Fall's finally in a good place. His English, a fourth language after French, Arabic and an African language called Wolof, is excellent. He has a 4.0 GPA and he's decided on UCF for college, which will keep him near his host family and his friends. It will put him on the path to an engineering job; he hopes to someday work for a tech company like Siemens or Microsoft.

Choosing a college also ends the rancor of recruiting, although his AAU coach is asked if he can be convinced to switch. Tacko can spend his senior season learning the game and enjoying the cocoon of a tiny school in an out-of-the-way place.

"I want to be a McDonald's All-American," he says with a smile.

He learned to drive, which he did with Wettstein's help over the last few weeks.
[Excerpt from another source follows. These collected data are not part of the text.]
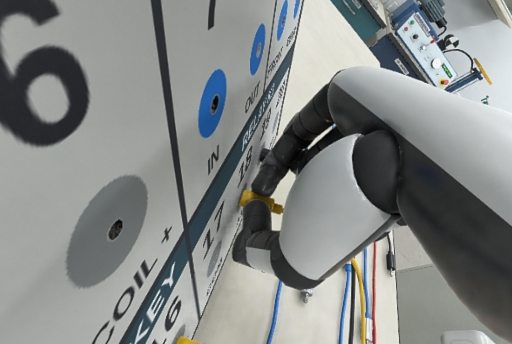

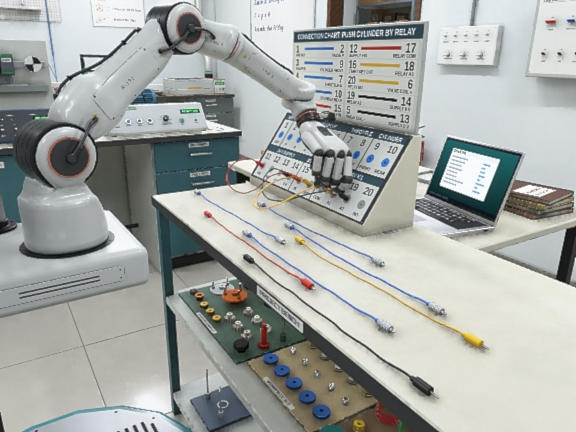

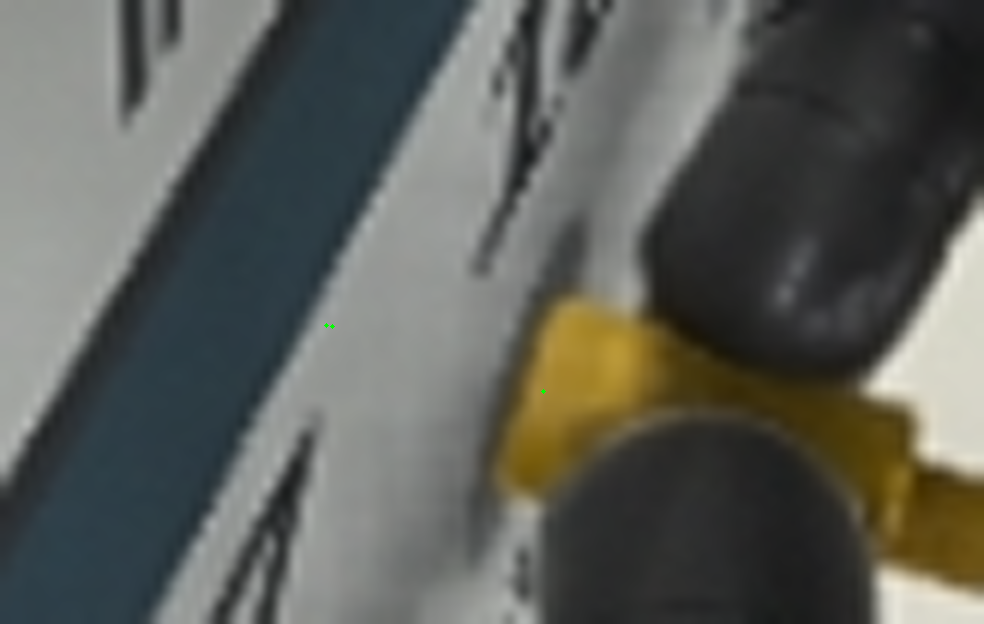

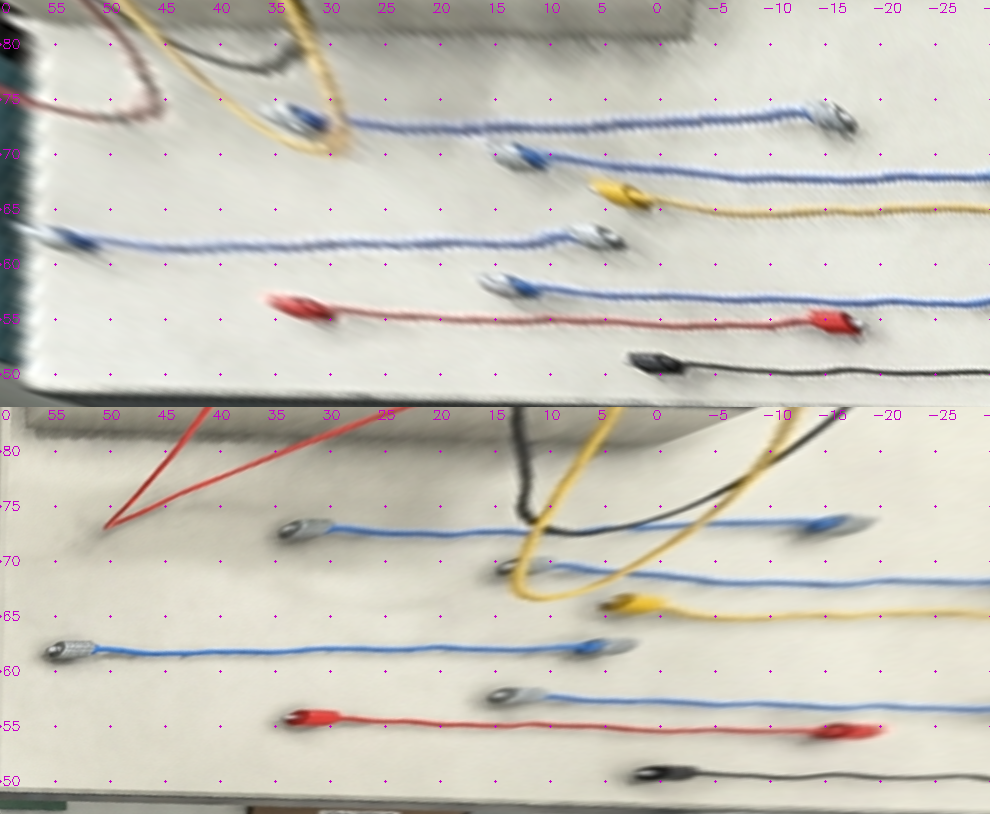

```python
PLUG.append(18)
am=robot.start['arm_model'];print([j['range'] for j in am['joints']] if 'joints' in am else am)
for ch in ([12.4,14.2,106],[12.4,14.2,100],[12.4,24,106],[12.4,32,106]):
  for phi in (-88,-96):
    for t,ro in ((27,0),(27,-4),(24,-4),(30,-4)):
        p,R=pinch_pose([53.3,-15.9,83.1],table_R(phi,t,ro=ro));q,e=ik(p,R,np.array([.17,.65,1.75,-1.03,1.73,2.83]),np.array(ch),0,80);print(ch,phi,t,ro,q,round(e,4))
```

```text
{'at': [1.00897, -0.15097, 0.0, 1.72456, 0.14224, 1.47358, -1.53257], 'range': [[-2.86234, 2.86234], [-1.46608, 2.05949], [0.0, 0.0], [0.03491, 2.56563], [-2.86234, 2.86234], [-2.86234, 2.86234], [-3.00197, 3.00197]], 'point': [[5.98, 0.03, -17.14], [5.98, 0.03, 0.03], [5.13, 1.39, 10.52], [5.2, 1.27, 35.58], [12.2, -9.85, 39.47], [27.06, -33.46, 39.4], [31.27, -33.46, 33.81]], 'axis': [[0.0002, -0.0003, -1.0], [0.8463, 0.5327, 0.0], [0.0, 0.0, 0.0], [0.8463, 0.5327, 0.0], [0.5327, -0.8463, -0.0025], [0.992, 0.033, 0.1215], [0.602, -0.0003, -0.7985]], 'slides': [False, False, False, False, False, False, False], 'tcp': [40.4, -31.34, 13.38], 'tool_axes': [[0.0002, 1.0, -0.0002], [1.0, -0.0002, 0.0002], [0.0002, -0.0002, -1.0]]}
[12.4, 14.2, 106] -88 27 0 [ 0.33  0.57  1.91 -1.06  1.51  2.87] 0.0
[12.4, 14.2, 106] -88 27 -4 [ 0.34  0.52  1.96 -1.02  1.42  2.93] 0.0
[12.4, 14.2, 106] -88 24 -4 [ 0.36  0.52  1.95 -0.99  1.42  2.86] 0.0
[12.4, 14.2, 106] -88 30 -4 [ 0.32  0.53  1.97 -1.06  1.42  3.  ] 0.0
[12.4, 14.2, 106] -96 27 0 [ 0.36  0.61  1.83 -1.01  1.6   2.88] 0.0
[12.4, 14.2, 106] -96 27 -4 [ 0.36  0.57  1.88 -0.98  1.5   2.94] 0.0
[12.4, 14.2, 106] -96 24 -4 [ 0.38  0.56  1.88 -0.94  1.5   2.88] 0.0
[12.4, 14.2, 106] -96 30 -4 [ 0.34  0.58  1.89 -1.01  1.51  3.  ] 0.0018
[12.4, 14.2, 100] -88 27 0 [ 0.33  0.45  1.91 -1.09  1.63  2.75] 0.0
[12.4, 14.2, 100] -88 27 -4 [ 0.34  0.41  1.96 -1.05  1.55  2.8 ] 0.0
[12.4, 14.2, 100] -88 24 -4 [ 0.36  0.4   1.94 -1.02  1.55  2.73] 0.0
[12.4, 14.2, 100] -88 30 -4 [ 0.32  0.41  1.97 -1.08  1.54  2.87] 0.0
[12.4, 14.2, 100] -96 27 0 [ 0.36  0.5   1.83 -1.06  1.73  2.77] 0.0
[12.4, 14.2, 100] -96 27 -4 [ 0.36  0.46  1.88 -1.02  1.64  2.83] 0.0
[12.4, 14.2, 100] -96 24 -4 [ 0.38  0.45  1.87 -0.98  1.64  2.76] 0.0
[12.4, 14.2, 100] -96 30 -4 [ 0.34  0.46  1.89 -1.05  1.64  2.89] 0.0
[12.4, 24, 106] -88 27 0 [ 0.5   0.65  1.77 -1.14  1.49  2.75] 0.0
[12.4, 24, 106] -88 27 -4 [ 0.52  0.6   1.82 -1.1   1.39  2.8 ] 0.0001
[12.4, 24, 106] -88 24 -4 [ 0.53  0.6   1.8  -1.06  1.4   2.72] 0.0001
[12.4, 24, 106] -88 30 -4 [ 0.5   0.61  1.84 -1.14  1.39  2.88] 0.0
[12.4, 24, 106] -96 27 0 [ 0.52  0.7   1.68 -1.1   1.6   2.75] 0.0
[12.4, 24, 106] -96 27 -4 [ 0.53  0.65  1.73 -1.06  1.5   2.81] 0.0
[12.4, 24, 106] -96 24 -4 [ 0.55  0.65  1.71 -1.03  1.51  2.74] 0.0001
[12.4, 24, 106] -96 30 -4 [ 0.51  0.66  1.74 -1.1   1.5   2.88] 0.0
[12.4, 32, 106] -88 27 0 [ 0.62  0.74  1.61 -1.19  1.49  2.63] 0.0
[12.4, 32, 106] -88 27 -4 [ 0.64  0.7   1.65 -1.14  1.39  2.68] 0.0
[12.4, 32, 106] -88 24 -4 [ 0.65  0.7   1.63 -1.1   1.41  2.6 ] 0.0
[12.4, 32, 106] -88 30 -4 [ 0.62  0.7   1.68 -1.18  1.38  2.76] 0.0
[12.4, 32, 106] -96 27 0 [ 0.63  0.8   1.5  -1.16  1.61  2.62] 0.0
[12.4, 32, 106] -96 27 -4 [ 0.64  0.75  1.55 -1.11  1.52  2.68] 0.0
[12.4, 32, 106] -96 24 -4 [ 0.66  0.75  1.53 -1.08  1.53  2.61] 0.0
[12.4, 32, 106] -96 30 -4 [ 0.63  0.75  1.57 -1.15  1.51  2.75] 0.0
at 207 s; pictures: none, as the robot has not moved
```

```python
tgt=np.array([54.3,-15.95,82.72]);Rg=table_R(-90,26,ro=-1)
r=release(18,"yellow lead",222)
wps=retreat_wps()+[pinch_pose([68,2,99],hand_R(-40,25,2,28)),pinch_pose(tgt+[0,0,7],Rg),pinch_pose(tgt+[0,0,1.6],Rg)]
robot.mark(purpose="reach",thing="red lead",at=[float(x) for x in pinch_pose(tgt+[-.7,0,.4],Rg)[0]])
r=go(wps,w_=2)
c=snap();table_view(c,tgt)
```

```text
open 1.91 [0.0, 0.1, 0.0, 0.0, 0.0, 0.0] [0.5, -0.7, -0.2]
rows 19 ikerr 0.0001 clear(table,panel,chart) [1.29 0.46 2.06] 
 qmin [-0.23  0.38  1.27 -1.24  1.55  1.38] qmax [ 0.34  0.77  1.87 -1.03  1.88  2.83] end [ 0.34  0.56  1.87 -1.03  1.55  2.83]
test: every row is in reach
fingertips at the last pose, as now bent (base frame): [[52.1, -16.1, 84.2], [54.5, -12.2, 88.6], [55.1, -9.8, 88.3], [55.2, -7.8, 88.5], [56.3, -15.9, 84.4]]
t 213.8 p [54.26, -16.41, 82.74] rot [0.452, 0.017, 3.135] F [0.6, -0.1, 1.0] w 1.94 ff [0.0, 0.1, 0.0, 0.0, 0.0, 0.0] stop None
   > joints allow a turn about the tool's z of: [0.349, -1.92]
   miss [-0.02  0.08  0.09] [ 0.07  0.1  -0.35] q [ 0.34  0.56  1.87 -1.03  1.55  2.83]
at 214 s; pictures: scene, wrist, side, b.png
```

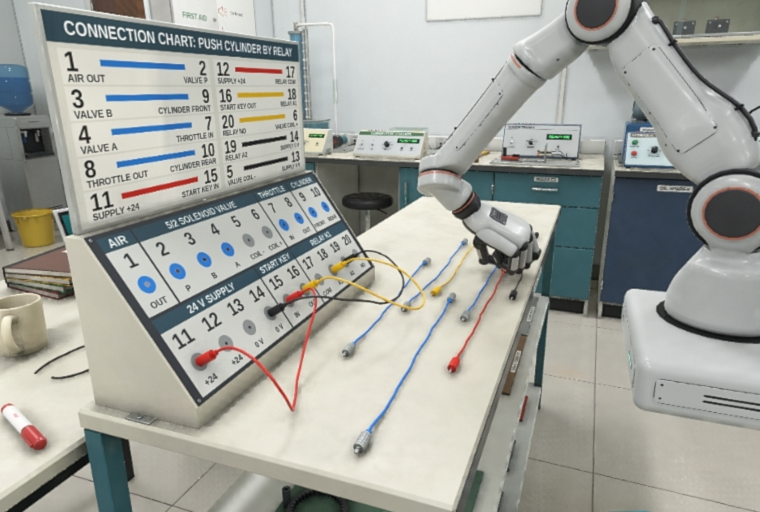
He had to slide the driver's seat in Wettstein's car all the way back, and his feet barely fit in the footwell.

"He drives like a Florida grandma," she jokes.
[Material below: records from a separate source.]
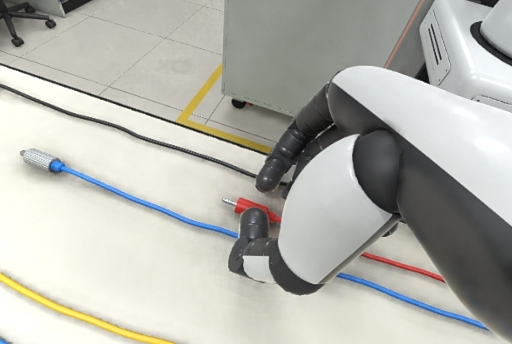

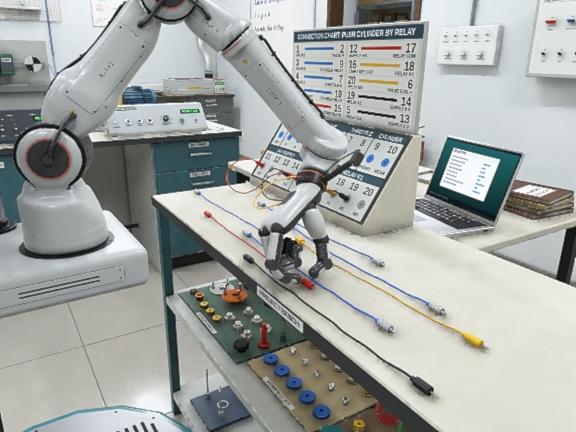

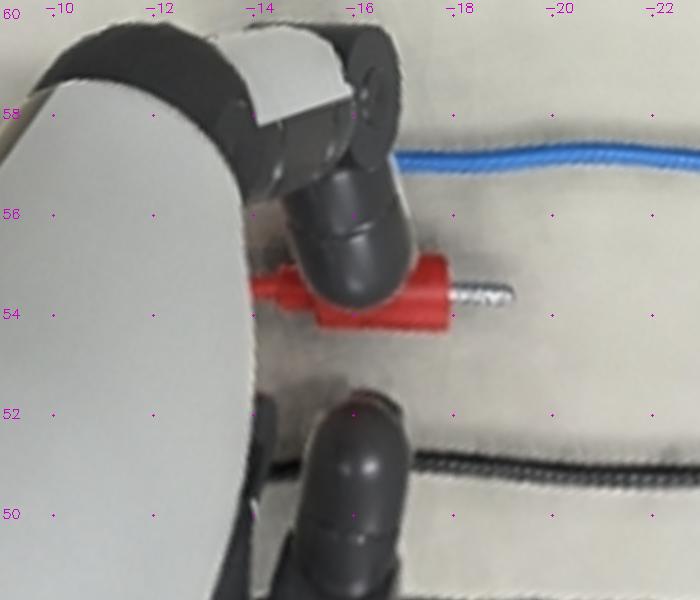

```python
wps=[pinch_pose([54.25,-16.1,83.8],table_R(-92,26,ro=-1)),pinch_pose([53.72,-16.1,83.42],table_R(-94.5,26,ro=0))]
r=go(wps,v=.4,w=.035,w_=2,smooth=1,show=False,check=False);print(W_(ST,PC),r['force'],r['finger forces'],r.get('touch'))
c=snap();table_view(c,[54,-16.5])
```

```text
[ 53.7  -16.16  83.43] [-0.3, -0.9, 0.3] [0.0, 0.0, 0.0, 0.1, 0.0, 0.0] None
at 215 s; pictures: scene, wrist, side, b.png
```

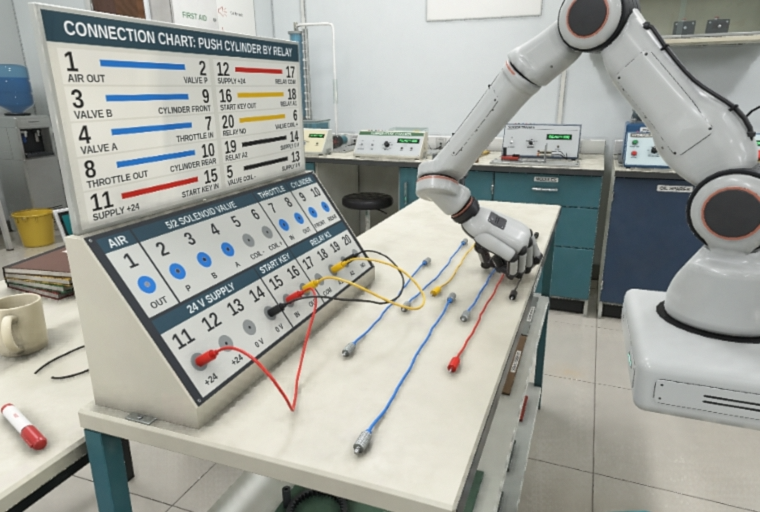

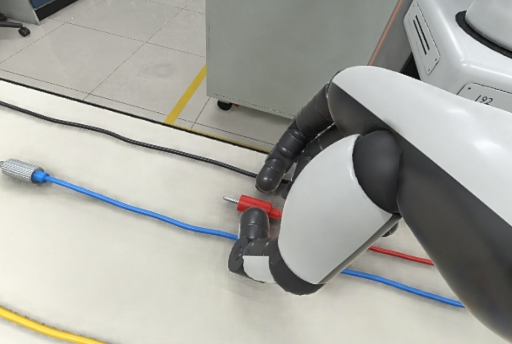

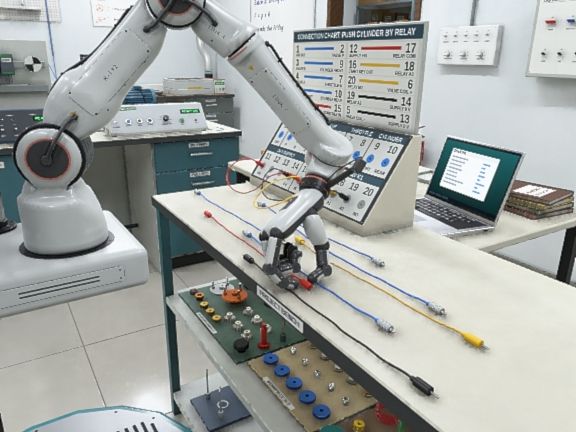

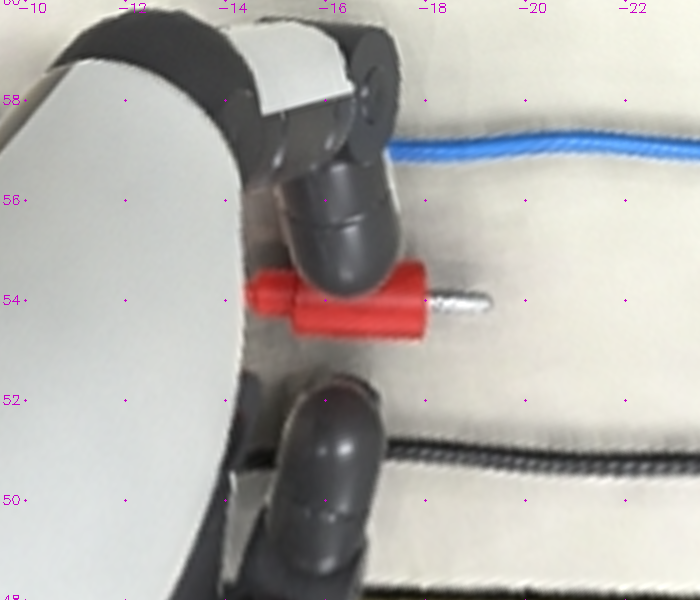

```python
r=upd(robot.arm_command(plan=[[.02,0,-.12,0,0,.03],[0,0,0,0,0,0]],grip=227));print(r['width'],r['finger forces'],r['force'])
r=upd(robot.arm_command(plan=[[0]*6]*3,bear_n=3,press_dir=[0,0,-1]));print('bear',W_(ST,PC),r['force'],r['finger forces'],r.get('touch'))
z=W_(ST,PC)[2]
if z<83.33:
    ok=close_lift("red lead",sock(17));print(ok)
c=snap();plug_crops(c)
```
Fall told Wettstein's daughter, Jordyn, that he's "driving like a boss."

He and his host family celebrated his 19th birthday on Dec. 10 – Fall had broccoli and cheese sauce, one of his favorite foods. (Yes, Tacko does enjoy tacos.) Wettstein couldn't wait to unveil his gift, which she spent weeks trying to find: size 22 flip-flops. They would become the only footwear Tacko owns that isn't some form of sneakers. Tacko was thrilled; for years he only had that one pair of worn-out sandals.

A ton of attention is coming. At UCF, he'll be playing in a major market, and both his highlights and his mistakes will get extra scrutiny. He will be expected to make the NBA, which is both a gift and a burden. One day he may be able to buy an extra-large bed, a house with an extra-large shower, and sit on planes with extra-large seats. For now, one of the best luxuries is the sight of the extra-small kids who line up to high-five him in the hallways, happy to see him walk by.